Cela fait maintenant presque deux mois que je parcours quotidiennement la presse internationale à la recherche d’information sur la crise qui nous frappe, et, malgré une légère amélioration au cours des derniers jours (il n’y a vraiment plus le moyen de faire autrement, tant la situation se détériore rapidement), je suis consterné par le manque d’informations à ce sujet dans les médias canadiens et québécois. L’information nous est distillée au compte-gouttes.

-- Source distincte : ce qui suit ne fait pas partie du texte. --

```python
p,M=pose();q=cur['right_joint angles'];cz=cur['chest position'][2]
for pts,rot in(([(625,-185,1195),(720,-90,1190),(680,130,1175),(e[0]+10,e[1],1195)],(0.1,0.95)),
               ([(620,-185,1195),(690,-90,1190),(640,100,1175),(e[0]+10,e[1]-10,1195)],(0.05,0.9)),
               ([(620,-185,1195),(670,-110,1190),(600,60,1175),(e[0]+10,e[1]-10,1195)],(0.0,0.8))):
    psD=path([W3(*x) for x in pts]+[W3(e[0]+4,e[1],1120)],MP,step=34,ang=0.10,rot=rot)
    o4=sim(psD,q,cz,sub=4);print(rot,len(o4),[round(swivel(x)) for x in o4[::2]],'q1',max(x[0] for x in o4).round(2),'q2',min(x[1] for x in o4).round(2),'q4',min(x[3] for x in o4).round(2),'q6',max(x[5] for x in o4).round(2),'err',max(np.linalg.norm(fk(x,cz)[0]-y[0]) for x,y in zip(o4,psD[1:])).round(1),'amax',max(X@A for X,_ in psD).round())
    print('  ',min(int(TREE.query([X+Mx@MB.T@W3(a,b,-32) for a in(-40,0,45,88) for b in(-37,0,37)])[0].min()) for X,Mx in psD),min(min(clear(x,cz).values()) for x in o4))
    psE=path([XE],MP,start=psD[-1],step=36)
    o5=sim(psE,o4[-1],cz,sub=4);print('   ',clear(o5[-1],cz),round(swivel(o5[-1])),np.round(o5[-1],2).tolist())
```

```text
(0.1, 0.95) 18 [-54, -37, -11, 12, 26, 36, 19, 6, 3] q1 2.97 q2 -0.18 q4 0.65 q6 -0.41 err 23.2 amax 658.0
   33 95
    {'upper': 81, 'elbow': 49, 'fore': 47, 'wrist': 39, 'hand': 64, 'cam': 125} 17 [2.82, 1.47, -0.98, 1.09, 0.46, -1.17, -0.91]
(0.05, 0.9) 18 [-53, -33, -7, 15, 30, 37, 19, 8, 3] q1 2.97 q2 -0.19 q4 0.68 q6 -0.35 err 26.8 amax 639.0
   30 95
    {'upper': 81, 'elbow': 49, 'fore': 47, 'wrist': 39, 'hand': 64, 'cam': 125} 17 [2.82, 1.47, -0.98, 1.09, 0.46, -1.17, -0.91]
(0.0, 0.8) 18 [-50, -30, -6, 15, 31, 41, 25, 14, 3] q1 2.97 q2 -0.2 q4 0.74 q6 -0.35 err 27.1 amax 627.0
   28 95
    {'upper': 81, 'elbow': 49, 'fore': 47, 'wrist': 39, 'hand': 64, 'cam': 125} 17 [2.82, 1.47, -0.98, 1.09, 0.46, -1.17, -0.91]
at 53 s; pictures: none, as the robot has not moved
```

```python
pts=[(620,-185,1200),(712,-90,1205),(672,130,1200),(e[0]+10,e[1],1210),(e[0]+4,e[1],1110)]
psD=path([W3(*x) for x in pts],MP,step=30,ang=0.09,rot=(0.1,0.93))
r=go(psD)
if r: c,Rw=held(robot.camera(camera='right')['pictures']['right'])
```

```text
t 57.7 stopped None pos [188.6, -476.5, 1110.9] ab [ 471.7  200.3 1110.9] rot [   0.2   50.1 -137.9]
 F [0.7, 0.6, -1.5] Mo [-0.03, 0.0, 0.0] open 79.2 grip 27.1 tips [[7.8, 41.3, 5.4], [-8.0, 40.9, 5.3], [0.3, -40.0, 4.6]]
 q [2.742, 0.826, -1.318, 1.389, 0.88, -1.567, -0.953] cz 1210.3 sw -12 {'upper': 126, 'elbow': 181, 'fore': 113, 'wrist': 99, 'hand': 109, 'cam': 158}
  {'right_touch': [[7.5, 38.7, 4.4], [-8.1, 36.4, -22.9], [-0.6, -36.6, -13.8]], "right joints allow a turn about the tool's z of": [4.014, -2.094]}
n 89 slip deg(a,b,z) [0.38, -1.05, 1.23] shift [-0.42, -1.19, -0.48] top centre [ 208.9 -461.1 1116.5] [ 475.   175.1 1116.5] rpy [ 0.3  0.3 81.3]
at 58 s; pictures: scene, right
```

On finit par se demander si c’est parce que nos journalistes sont trop paresseux pour faire le travail de recherche nécessaire, ou qu’ils estiment que nous ne sommes pas suffisamment évolués pour nous intéresser aux affaires du monde, ou encore pas suffisamment intelligents pour comprendre. Une dernière possibilité serait qu’ils ont reçu instruction de leurs patrons de ne pas aborder certains sujets.
Autrement dit, le manque d’information dont nous souffrons serait dû soit à la paresse des journalistes, soit à leur mépris de leur auditoire, soit à la censure des patrons de presse écrite ou électronique.
Remarquez, la situation à ce sujet n’est pas tellement meilleure aux États-Unis et en Europe, notamment en France. L’Angleterre fait exception. Il existe dans ce pays une tradition de liberté de presse qui lui fait honneur et dont les approches mercantilistes ou oligarchiques des Robert Maxwell et Rupert Murdoch de ce monde ne sont pas parvenues à venir à bout.
Et cela donne des résultats stupéfiants ! Ainsi, avant-hier matin, la BBC, l’équivalent de notre Société Radio-Canada, diffusait sur sa chaîne d’information continue une entrevue avec un « trader », un de ces « golden-boys » de la finance internationale qui trouvent le moyen de faire de l’argent quand tout le monde en perd, et qui annonçait le plus calmement du monde, comme si la chose allait entièrement de soi, que l’effondrement des marchés était imminent.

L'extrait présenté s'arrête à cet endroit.